The Washington Post editorial board (12/9/20) took the news to its logical endpoint, combining the Moscow, Havana and Guangzhou cases, together with other discredited Russiagate theories, to demand that President-elect Joe Biden must "call out" Russian President Vladimir Putin. Given that the Bulletin of the Atomic Scientists moved their famous doomsday clock—symbolizing the risk of the destruction of the planet through nuclear weapons—to the closest it has ever been to midnight, upping tensions with Russia would be reckless in the extreme.
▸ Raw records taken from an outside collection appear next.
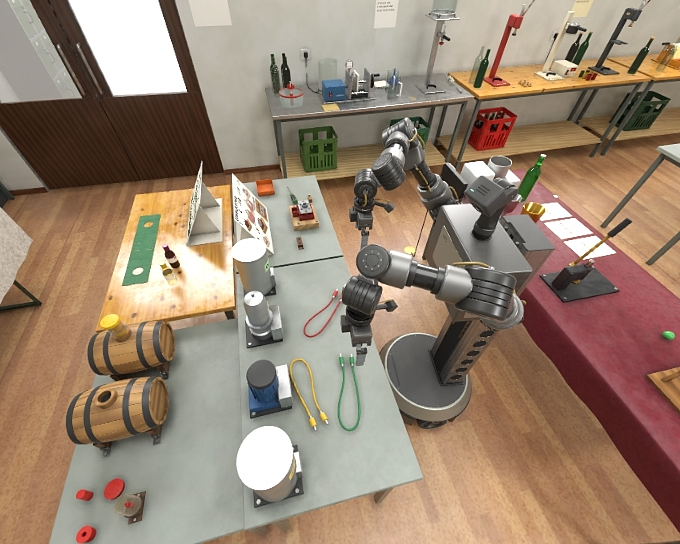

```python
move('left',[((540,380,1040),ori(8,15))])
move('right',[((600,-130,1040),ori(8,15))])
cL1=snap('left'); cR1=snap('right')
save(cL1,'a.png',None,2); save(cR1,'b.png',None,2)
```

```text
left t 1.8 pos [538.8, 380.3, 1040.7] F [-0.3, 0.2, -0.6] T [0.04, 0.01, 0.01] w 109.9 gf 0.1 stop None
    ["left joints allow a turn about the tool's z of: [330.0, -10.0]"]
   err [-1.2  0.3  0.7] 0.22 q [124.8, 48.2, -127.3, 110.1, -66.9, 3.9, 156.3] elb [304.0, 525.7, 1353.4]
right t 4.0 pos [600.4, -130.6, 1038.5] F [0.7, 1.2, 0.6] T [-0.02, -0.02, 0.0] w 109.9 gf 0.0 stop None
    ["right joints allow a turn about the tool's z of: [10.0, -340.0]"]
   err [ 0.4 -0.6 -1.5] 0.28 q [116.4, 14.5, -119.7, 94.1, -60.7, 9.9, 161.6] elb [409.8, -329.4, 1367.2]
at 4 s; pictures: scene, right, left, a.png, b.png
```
For the single-minded Post, however, Putin's denials are actually further proof of devious, "asymmetric warfare" being waged against America.

Incidents like these are surprisingly common in Cold War history. Going further back in time, during the 1980s, the US government formally accused the Soviet Union of supplying chemical weapons—so-called "Yellow Rain"—to Communist states in Southeast Asia to use on American troops fighting there. While media took it deadly seriously at the time, it is now commonly accepted that the "chemical weapon" was actually just honeybee feces (Scientific American, 9/85; New York Times, 9/3/87).